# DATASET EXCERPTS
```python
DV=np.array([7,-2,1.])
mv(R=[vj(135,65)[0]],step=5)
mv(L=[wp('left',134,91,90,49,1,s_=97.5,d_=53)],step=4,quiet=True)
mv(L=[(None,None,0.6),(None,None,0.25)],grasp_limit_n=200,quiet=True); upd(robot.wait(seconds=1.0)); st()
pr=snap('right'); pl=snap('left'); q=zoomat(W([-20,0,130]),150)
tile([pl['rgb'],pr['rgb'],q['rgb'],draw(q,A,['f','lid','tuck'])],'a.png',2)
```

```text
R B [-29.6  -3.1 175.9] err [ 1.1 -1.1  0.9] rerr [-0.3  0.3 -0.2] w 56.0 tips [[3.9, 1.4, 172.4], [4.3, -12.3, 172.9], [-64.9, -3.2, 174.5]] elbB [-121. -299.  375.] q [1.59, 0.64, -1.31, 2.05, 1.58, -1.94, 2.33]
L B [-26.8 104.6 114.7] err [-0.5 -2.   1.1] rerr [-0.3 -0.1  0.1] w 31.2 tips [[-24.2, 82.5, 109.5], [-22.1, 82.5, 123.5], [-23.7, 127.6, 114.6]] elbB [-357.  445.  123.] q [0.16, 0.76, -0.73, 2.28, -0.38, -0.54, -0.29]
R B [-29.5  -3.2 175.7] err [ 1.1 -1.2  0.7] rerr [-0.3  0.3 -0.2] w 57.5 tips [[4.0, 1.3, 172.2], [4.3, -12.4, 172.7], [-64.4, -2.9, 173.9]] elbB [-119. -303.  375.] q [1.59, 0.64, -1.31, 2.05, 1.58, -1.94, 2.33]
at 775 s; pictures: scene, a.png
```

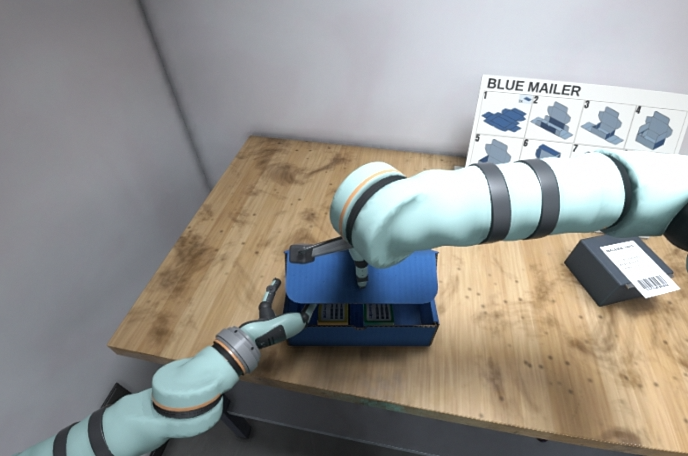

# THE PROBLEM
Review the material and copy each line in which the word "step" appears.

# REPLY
mv(R=[vj(135,65)[0]],step=5)
mv(L=[wp('left',134,91,90,49,1,s_=97.5,d_=53)],step=4,quiet=True)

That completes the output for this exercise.